Perhaps the most interesting building was the Surfboat House (1923) which displayed and explained the U.S. Life Saving Service, the precursor of the U.S. Coast Guard. The replica life saving surf boats were works of art. The associated harrowing stories of the men who participated in the life-saving efforts, however, were absolutely amazing… heroic and sometimes very sad. David’s next Blue View will go into more detail about the Life Saving Service and its incredible mission.
We finally made our way into the Shipwreck Museum. The story of the Edmund Fitzgerald was front and center as we entered the museum. The SS Edmund Fitzgerald was an American Great Lakes freighter that sank in Lake Superior during a storm on November 10, 1975. The entire crew of 29 men were lost.
The Great Lakes Shipwreck Historical Society owns and operates the professional underwater research vessel RV David Boyd. This 47-foot survey vessel surveyed and recovered the ship’s bell from the Edmund Fitzgerald on July 4, 1995 at a depth of 550’. A replica bell engraved with the names of the 29 sailors who lost their lives was replaced on the deck of the wreck. The original bell is now displayed at the entrance of the museum. Gordon Lightfoot’s The Wreck of the Edmund Fitzgerald was playing in the background and the song haunted us for the rest of the day.
The displays were well presented and interesting. One display recounted the underwater survey and salvage efforts of the historical society. Another explained diving apparatus. A video featuring Dennis Hale, the sole survivor of the steamship, Daniel J. Morell, which sank in a storm in 1966, was riveting.
After an hour or so in the museum, we headed to the boardwalk and walked along the Lake Superior shore.
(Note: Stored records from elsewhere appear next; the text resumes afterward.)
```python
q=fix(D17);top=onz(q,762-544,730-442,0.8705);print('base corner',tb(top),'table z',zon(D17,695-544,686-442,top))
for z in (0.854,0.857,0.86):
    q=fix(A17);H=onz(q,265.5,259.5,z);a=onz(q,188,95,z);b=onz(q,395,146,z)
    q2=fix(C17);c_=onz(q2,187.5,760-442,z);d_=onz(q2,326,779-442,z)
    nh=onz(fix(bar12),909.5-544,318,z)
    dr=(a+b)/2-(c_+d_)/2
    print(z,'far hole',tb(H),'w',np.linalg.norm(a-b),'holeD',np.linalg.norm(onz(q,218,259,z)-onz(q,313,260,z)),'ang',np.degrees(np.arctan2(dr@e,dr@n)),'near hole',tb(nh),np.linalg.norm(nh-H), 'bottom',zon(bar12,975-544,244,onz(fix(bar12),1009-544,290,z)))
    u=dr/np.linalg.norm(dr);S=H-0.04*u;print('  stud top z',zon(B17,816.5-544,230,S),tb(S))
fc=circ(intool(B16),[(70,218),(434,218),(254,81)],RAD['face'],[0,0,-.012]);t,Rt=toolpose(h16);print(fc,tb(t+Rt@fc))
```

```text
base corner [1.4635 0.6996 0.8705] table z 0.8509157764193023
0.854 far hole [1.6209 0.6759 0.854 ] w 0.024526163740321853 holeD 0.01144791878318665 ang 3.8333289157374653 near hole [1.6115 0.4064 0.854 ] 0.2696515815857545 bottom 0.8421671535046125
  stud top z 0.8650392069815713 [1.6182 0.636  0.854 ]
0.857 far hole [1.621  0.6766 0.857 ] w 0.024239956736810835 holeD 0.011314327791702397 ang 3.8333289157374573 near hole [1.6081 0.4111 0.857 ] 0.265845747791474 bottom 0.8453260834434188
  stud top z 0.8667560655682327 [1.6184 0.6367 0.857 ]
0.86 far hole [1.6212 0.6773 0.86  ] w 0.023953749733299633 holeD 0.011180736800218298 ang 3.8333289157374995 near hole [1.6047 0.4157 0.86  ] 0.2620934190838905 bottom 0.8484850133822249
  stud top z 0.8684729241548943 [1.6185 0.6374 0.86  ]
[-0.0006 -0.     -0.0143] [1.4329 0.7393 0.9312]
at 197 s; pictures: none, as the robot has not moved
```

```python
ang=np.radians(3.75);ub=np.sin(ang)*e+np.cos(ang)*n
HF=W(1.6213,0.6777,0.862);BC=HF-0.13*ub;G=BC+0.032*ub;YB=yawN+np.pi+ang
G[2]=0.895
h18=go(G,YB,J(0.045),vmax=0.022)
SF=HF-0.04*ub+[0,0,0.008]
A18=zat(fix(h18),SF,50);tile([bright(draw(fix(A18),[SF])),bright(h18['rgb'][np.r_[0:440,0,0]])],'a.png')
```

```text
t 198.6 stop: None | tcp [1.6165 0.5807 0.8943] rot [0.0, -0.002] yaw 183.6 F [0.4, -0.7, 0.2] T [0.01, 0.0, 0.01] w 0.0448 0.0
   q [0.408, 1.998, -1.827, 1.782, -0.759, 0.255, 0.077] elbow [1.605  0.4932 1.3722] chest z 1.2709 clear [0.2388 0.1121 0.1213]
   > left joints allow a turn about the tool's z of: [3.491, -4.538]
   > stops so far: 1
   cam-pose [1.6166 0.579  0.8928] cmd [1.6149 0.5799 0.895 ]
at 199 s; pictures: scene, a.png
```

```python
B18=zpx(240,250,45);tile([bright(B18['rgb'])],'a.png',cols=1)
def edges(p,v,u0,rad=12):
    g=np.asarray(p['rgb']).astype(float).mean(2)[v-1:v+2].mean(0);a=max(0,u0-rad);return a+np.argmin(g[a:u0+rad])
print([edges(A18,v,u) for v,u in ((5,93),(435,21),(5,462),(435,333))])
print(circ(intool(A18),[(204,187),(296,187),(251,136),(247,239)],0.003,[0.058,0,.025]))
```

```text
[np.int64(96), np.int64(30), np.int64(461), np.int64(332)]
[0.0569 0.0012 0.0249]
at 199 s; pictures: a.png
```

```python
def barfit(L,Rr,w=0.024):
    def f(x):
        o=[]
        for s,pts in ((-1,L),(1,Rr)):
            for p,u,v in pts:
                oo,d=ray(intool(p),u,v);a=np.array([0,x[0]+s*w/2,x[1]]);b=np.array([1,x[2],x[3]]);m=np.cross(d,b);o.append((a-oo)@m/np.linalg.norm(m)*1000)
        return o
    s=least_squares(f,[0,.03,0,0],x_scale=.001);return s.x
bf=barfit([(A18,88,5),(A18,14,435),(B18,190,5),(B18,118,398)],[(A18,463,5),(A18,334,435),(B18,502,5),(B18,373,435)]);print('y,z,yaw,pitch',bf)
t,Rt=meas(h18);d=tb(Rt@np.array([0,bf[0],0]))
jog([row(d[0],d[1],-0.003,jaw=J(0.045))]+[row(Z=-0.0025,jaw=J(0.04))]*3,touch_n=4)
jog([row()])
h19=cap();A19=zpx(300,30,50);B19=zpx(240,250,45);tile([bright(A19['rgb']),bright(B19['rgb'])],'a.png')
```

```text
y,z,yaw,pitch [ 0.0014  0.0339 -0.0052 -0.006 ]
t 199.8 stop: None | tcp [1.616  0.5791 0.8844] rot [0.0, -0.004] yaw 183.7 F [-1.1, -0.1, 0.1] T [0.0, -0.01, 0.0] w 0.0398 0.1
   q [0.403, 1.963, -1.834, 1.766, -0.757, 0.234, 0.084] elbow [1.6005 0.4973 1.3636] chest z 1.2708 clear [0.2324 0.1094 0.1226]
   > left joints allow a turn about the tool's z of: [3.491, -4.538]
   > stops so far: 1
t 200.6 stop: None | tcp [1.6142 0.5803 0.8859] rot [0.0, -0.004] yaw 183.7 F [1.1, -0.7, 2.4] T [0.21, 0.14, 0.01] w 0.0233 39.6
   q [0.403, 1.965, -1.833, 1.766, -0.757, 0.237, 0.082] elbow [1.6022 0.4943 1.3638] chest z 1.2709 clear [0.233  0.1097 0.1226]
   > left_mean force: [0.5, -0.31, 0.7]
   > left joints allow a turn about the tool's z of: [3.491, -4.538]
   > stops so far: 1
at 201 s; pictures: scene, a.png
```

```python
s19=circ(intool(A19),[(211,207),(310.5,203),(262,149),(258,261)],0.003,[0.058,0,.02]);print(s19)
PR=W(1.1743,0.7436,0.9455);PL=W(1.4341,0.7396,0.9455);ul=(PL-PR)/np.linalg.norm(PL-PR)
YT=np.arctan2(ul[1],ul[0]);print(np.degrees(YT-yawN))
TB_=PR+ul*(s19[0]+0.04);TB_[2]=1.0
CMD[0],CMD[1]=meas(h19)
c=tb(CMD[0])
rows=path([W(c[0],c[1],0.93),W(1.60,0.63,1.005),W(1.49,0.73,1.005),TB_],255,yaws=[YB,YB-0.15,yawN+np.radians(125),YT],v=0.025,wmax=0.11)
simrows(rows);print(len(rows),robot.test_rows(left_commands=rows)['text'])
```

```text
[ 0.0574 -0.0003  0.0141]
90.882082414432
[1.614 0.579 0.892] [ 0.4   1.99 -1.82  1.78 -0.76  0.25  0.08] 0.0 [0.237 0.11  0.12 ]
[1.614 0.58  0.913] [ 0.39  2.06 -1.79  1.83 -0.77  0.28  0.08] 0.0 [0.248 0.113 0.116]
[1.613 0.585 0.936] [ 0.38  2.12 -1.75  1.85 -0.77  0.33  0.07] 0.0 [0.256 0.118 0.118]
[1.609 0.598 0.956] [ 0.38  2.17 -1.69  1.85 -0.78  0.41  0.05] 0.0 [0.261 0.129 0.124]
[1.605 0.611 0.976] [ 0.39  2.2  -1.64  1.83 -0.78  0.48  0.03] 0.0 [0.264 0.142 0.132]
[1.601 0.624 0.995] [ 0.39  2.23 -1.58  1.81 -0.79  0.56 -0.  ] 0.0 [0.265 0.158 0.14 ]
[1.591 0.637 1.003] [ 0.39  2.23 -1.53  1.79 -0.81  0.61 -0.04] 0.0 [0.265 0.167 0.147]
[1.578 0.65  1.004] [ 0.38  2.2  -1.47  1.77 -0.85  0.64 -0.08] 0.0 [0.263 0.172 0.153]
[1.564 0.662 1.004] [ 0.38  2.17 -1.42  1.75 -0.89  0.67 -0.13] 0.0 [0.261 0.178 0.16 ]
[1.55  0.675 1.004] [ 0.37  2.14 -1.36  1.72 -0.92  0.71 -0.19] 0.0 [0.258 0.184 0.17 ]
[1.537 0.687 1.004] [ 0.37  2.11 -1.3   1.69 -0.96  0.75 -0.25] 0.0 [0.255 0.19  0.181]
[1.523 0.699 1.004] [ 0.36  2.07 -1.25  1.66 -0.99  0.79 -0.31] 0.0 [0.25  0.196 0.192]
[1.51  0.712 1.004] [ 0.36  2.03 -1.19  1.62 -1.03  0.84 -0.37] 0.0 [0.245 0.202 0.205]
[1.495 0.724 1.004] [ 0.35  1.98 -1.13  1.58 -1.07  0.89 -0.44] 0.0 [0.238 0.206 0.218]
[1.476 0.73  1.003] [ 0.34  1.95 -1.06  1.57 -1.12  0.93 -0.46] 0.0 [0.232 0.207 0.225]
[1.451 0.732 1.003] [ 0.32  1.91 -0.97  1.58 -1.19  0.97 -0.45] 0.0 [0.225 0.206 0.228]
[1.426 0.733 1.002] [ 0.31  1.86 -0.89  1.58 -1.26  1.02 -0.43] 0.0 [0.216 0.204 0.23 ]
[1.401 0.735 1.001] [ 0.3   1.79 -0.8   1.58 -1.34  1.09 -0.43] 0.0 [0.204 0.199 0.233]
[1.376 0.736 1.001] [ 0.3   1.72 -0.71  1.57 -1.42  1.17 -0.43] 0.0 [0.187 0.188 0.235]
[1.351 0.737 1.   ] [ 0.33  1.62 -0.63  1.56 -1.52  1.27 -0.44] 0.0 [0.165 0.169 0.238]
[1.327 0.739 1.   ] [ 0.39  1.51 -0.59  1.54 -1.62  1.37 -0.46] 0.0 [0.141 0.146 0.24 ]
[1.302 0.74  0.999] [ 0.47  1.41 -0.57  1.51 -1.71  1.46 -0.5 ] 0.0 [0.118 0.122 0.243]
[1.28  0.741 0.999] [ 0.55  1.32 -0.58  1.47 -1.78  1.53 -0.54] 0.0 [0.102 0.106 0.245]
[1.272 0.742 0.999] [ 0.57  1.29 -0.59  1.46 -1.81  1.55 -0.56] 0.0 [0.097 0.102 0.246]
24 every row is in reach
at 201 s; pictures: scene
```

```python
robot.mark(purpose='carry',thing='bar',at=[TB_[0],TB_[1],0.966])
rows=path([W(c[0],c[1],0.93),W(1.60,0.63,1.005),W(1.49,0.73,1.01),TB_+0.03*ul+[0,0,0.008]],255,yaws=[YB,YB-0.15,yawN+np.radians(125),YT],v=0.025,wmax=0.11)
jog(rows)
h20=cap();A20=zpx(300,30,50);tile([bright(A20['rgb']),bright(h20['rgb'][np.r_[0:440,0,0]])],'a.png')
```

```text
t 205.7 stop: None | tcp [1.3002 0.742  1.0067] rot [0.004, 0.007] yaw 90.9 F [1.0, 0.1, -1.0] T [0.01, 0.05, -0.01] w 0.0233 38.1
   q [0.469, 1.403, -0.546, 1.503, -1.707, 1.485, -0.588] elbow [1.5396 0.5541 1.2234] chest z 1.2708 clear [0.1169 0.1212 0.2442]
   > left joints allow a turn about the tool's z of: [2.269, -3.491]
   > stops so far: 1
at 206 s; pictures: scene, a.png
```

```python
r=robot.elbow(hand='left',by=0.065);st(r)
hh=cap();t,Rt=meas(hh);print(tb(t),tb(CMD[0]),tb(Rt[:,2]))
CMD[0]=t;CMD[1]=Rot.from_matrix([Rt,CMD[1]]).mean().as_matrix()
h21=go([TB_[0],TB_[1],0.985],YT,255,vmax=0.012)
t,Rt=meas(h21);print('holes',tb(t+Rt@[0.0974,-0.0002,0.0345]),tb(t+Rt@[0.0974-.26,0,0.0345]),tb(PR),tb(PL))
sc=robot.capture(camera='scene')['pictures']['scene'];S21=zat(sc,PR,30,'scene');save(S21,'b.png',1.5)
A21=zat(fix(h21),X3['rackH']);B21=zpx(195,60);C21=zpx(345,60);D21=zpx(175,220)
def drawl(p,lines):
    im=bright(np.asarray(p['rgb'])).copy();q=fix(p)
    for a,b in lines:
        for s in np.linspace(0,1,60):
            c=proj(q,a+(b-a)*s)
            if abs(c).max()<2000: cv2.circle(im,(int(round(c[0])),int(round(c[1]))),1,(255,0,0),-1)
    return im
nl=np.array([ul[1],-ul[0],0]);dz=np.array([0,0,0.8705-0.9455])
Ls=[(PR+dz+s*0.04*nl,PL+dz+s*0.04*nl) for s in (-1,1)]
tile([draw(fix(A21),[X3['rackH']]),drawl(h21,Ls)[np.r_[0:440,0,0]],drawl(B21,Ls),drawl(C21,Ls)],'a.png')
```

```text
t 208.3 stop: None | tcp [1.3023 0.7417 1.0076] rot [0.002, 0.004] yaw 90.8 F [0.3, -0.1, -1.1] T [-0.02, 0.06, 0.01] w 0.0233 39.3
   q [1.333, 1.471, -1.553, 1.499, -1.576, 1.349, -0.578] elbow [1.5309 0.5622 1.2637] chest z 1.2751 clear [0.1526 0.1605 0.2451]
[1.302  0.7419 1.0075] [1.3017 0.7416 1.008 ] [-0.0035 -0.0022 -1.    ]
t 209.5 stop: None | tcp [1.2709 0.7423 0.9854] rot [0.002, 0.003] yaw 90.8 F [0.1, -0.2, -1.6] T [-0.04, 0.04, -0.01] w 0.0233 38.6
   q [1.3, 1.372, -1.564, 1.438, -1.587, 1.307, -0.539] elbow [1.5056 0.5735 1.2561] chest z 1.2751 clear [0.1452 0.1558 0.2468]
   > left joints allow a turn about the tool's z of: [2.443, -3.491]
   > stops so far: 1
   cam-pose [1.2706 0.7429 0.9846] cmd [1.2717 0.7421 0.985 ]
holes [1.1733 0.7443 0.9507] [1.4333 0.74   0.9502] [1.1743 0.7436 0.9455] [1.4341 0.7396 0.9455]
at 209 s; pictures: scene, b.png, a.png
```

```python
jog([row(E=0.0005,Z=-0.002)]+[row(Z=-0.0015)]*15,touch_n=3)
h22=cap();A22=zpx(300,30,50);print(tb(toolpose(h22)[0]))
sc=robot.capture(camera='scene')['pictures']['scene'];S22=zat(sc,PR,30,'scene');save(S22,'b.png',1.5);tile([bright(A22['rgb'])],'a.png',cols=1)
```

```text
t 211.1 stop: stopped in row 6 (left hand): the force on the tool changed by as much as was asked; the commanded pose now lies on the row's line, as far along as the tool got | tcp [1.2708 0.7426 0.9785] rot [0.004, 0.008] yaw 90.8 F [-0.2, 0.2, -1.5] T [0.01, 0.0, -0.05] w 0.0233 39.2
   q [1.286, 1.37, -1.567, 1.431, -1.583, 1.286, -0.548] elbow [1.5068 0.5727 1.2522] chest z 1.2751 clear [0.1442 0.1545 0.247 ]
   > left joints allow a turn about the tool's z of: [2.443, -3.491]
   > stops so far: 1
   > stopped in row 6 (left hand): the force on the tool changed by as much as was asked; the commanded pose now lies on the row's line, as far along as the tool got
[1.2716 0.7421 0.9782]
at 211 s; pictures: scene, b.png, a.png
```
White Canadian bunchberry lined the boardwalk pathway until we reached the beach sand where tussocks of yellow woolly beach heather took over.
Shoes off, we trudged through the sand. Wave worn stones littered the beach along with impressive pieces of driftwood. The water was numbingly cold. As we walked, the MV Paul R. Tregurtha, “Big Paul”, a lakes-based bulk carrier freighter, sailed past. At a length of 1013.5’, she is the current Queen of the Lake, a name unofficially given to the longest vessel currently operating in the Great Lakes.
By mid-afternoon, it was time to hit the road. We stopped in Sault Ste. Marie for some supplies and congratulated ourselves on the completion of the Lake Superior Circle Route, then headed across the International Bridge into Canada.
Crossing the bridge afforded us good views of the American Soo locks as well as St. Mary’s Rapids, the reason the locks were built in the first place.
With our previous experience, we made sure we’d completed our ArriveCan on-line paperwork for entering Canada and after a wait of about 30 minutes, we passed through the border without incident.
There’s something about us being in Canada and rain. we were hoping it wasn’t because of us. As we were passing through Customs/Immigration, it started to sprinkle. By the time we turned onto the TransCanada Highway (17E), it was raining once again. We didn’t drive very far, only about 60 miles and opted to camp at a city park in Bruce Mines. The campsites were rough, but spacious and private. The campground offered very basic amenities. There were hordes of mosquitoes, all ravenous. No matter, we were snug in Blanche and spent a peaceful night with rain pattering on the roof and most of the mosquitoes on the outside.